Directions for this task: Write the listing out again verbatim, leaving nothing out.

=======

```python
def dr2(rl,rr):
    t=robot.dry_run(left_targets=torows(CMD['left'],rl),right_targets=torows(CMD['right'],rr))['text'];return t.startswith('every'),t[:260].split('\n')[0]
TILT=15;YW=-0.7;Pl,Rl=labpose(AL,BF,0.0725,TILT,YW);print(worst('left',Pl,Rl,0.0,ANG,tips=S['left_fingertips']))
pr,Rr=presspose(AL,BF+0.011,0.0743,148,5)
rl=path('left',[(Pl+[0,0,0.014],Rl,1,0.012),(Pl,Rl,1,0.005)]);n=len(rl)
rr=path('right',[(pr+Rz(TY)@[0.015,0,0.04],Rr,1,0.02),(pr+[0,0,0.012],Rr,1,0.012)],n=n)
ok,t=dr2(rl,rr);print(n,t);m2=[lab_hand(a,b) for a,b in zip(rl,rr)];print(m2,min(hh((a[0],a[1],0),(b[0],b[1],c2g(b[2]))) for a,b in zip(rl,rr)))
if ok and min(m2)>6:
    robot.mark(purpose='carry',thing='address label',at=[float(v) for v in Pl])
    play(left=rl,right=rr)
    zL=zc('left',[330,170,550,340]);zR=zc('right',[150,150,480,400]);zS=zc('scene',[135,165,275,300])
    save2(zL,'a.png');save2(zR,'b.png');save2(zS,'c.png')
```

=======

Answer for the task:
```python
def dr2(rl,rr):
    t=robot.dry_run(left_targets=torows(CMD['left'],rl),right_targets=torows(CMD['right'],rr))['text'];return t.startswith('every'),t[:260].split('\n')[0]
TILT=15;YW=-0.7;Pl,Rl=labpose(AL,BF,0.0725,TILT,YW);print(worst('left',Pl,Rl,0.0,ANG,tips=S['left_fingertips']))
pr,Rr=presspose(AL,BF+0.011,0.0743,148,5)
rl=path('left',[(Pl+[0,0,0.014],Rl,1,0.012),(Pl,Rl,1,0.005)]);n=len(rl)
rr=path('right',[(pr+Rz(TY)@[0.015,0,0.04],Rr,1,0.02),(pr+[0,0,0.012],Rr,1,0.012)],n=n)
ok,t=dr2(rl,rr);print(n,t);m2=[lab_hand(a,b) for a,b in zip(rl,rr)];print(m2,min(hh((a[0],a[1],0),(b[0],b[1],c2g(b[2]))) for a,b in zip(rl,rr)))
if ok and min(m2)>6:
    robot.mark(purpose='carry',thing='address label',at=[float(v) for v in Pl])
    play(left=rl,right=rr)
    zL=zc('left',[330,170,550,340]);zR=zc('right',[150,150,480,400]);zS=zc('scene',[135,165,275,300])
    save2(zL,'a.png');save2(zR,'b.png');save2(zS,'c.png')
```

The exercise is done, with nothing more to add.